Escuchó la palabra por encima de los gemidos y sintió cómo la energía que emanaba de su cuerpo aporreaba la pared del cañón. Aparecieron grietas alrededor de sus dedos, y se concentró aún más para insuflar más energía en el interior de la piedra. Las grietas se ensancharon.

—¡Deteneos! ¡De lo contrario, os mataré a todas vosotras!

Los lamentos cesaron al instante, y el único sonido que se dejó oír fue la penosa respiración de Maldred y el sordo silbido del viento que azotaba las paredes.
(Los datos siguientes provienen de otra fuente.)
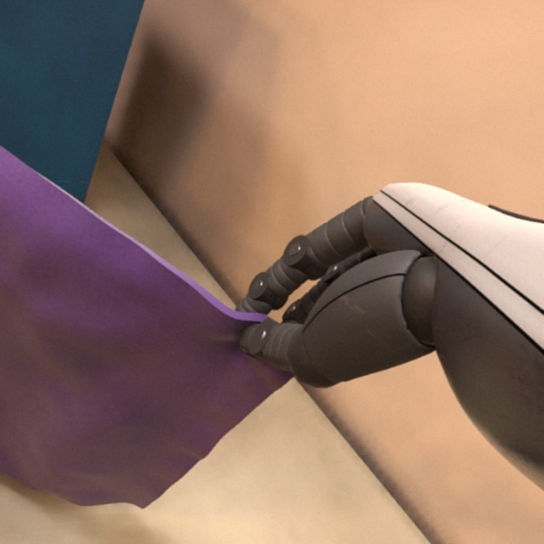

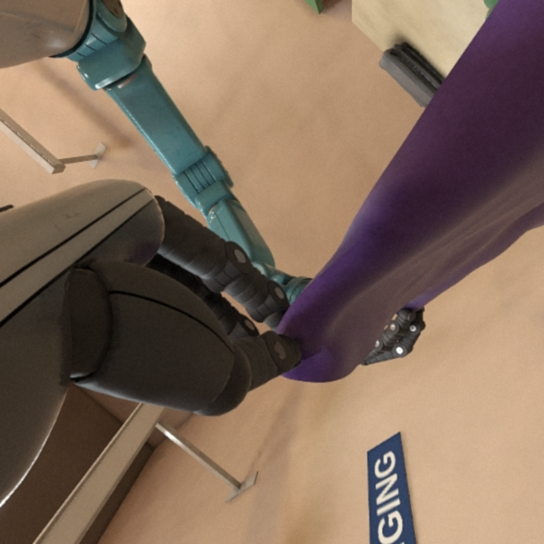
—Deteneos, y dejadnos pasar.

—¿Qué? —Dhamon meneó la cabeza, y sus cabellos lanzaron una lluvia de barro—. Me he vuelto loco.
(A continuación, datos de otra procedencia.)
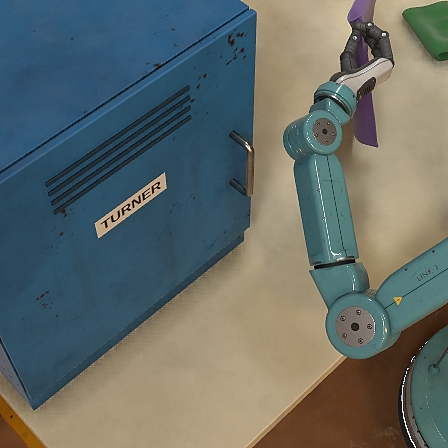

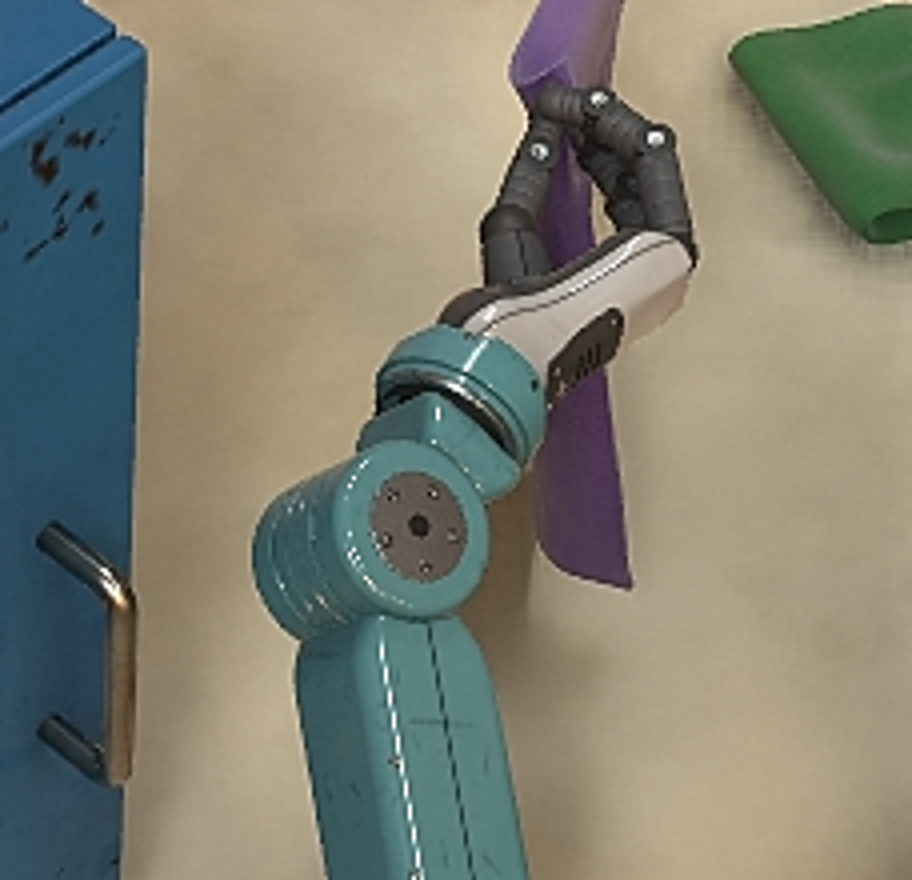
Miró con fijeza al otro lado del río para contemplar los rostros. Todos ellos tenían las bocas cerradas entonces, y sus ojos, entornados con una expresión colérica, eran oscuras hendiduras.

—No es locura —dijo jadeando Maldred—. No estás loco, Dhamon. Ellas lo están.

Dhamon se acercó lentamente a su amigo. Los dedos del hombretón estaban enterrados en la piedra, y a su alrededor habían aparecido finísimas grietas. Alzó los ojos. Había más rostros en ese lado, por encima de él.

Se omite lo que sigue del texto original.